Editor’s note: Alicia Abella is the Managing Director for Telecommunications Industry Solutions at Google Cloud. The work involves bringing complex, advanced technology to businesses across diverse markets and cultures — from startups in Brazil to North America’s largest telecommunications companies. The daughter of immigrants from Cuba, she has a PhD, 29 patents, and extensive experience running teams and working with customers.

Did you always see yourself bringing new inventions into the world? 

No, not at all. I grew up in Queens, New York — the only child of Cuban immigrants. My parents worked hard and saved money so I could get an education. I was first exposed to programming when I was a junior in high school. Personal computers were just becoming popular, and I thought operating them and fixing them could be a promising career.

While I was attending New York University, I got an internship at Bell Labs, which is the research arm of AT&T. Being around legends in their field who were working on the hardest breakthroughs in computing and communications impacted me greatly. Shortly after, I went to graduate school and worked on Natural Language Processing, Image Recognition, and other software problems. A lot of the Artificial Intelligence work you see today is what we were working on back then. 

I stayed at Bell Labs for over 25 years, working my way up and becoming the first woman from AT&T Labs – Research to be promoted to Vice President. During my time there, I obtained 29 patents, received one of the two highest technical achievements, delivered on trailblazing business imperatives, and worked with great people.

Alicia and her parents at her PhD graduation from Columbia University

How is being at Google Cloud different?

I’d start with what is the same. Google Cloud has innovation, big ideas, difficult research, and people willing to take on really complicated problems. Both Bell Labs and Google Cloud have high engagement with business customers and consumers, but my role at Google Cloud is more client facing. In terms of differences, Google Cloud has many products that billions of people use everyday — so many that we lose count of how much AI and infrastructure goes into making these products pervasive. 

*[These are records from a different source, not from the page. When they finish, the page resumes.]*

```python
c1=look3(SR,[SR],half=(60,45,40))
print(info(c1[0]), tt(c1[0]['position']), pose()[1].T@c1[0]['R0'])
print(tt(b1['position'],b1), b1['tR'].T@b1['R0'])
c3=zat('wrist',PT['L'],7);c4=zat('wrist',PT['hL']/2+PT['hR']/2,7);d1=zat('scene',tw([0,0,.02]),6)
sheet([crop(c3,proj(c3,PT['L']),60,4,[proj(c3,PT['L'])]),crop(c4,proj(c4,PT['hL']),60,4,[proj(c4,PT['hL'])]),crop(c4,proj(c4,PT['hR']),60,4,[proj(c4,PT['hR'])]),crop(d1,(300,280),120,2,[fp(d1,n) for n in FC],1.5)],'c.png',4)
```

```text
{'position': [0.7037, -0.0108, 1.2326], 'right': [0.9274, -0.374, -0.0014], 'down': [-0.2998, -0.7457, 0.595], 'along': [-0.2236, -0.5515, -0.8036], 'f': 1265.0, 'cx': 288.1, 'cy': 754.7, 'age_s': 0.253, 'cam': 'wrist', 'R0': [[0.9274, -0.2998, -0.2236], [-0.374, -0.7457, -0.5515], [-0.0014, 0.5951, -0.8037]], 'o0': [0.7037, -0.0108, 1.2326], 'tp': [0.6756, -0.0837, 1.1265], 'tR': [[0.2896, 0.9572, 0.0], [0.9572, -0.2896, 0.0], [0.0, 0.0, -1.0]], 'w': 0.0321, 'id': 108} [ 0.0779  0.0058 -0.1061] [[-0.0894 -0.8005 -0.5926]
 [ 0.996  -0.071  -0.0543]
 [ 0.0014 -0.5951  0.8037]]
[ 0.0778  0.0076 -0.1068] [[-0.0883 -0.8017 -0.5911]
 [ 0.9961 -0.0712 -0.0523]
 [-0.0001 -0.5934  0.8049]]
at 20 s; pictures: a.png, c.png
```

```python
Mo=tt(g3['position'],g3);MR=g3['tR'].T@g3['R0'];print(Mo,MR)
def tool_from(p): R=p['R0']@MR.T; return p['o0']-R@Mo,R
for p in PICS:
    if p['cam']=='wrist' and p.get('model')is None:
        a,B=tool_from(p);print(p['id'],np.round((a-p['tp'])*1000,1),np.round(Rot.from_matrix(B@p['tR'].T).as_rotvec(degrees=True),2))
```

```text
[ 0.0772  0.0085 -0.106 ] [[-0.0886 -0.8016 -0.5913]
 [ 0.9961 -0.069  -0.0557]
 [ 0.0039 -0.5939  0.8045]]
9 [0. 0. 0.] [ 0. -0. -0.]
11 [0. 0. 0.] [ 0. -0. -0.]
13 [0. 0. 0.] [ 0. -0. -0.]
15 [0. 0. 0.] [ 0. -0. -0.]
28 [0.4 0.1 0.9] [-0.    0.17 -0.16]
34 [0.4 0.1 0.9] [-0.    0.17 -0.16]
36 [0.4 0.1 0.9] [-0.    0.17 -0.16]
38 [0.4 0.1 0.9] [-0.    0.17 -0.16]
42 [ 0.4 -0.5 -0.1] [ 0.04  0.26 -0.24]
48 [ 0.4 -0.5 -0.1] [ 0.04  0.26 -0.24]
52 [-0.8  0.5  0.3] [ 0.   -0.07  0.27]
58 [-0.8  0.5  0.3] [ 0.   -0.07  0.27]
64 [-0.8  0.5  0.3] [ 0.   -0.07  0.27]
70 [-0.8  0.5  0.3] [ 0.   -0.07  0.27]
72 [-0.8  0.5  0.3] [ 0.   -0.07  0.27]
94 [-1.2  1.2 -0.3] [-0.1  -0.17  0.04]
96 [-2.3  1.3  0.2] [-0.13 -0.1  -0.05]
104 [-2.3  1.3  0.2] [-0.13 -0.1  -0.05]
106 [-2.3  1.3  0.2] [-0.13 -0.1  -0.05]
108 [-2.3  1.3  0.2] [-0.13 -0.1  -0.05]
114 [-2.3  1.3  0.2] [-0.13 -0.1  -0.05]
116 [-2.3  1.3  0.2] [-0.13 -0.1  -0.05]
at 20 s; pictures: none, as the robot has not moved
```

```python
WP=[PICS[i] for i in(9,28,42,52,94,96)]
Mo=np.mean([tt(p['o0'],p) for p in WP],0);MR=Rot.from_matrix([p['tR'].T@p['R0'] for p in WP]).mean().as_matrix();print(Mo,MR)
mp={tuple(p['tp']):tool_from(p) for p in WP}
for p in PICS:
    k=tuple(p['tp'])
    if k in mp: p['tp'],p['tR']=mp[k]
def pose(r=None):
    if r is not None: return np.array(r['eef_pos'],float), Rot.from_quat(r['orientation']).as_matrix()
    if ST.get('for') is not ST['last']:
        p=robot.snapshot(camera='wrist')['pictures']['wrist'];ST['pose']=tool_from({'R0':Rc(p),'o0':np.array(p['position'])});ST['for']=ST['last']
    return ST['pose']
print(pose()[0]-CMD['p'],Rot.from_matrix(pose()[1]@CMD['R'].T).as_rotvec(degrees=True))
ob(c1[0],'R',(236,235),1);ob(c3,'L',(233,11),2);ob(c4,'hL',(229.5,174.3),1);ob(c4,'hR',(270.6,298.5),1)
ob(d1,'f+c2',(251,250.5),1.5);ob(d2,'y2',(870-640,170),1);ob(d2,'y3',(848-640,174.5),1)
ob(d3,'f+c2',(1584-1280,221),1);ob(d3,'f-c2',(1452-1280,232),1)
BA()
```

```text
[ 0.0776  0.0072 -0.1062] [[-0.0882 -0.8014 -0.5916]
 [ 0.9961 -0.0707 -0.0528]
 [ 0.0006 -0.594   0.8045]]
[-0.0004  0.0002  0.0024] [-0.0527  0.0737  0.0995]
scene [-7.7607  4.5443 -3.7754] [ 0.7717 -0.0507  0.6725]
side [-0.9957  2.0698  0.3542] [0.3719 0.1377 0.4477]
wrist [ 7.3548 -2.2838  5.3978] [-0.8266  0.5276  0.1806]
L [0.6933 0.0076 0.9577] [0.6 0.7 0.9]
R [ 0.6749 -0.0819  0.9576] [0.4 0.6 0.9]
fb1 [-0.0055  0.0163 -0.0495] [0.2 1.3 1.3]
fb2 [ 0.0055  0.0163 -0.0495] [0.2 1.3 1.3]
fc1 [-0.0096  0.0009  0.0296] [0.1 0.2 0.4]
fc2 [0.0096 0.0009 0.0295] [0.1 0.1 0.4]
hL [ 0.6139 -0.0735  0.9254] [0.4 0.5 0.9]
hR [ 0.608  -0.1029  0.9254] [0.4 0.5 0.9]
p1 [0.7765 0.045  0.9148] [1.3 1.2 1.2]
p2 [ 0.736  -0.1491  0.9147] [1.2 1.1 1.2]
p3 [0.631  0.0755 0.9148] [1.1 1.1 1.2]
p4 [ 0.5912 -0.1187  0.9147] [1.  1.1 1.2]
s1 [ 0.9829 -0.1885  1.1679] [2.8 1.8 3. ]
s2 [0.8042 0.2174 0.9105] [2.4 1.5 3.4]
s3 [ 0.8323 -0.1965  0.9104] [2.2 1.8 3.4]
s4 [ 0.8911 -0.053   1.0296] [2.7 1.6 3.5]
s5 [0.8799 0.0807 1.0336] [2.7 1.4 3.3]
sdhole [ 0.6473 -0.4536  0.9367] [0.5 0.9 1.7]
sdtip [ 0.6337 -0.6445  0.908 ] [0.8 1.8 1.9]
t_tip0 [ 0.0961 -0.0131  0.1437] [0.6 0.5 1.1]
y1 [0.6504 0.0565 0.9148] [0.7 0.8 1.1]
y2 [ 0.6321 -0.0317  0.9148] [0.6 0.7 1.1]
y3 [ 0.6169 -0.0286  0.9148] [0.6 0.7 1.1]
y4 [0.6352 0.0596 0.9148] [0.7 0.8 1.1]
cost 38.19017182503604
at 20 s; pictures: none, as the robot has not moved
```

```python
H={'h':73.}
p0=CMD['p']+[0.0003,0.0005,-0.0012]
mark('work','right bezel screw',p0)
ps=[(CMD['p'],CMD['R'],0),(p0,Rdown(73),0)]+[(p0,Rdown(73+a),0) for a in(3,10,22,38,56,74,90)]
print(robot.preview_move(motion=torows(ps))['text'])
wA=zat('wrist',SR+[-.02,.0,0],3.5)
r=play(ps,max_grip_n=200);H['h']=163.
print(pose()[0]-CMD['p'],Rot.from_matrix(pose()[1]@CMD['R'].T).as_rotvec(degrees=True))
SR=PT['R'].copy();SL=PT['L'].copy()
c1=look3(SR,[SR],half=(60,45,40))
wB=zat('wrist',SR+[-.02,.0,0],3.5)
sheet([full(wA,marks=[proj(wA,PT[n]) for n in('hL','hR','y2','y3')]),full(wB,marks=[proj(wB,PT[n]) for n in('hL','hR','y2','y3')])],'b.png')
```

At Google Cloud, I work with a diverse range of telecommunications companies that choose cloud for cost-efficiency reasons. The companies partner with us to bring differentiated experiences to customers and generate new revenue opportunities. Many work with us to deploy 5G edge computing solutions and network functions that bring low latency, high bandwidth applications to customers everywhere.

Was it hard moving from the lab to business?

There is a kind of tension you need to understand. It can take decades for a technology to mature, while businesses have many near-term goals. Sometimes you’re waiting for the computing to become quick enough, or all the parts of the puzzle to reach maturity, before a product or service is great. Sometimes it’s waiting for society to accept the new technology — for example, AT&T demonstrated a desktop video phone in 1970, but it wasn’t until Apple made FaceTime available in 2012 that the technology took off. That was an example of computers getting better and society changing. 

There’s also the practice of moving between technology and business. I am fortunate to have the ability to translate hard technical concepts into potential uses with real business value. I’m a good listener and have deep customer empathy, which allows me to connect dots — bringing business meeting takeaways to our engineers and discussing what needs to be built.

What do you wish our industry communicated better?

I wish people understood how complex and difficult it is to develop new technology. There’s a lot of pressure to earn investments back quickly, but it takes quite a long time to get the big breakthroughs. I wish everyone in the process — from customers and managers to shareholders and the public — understood the need to find that balance. 

While there’s some truth in the idea of the lone genius and the indispensable founder in tech, people should understand the importance of teamwork. My best moments have been working on small focused teams, where the vision was clear and the passion was high. My first patent was very exciting, and it came as a result of working on a team. I still have it on my wall. 

You’ve also been closely involved with helping women and minorities in the field.

As both a woman and a member of the Hispanic community, these are areas I wish we’d see more progress. The percentage of women earning Computer Science degrees peaked in the mid-80s. The year I got my PhD, I heard I was one of only two Hispanic women PhDs in Engineering. I’ve served on President Obama’s Commission for Educational Excellence for Hispanics. I’ve also served on a nonprofit to promote women in STEM, and try to speak in any forum where I can inspire people. I try to serve as a role model, and meet with individual families about their kids’ futures.  

Just as with new technological breakthroughs, this too will take time and effort, but I am positive progress can be achieved.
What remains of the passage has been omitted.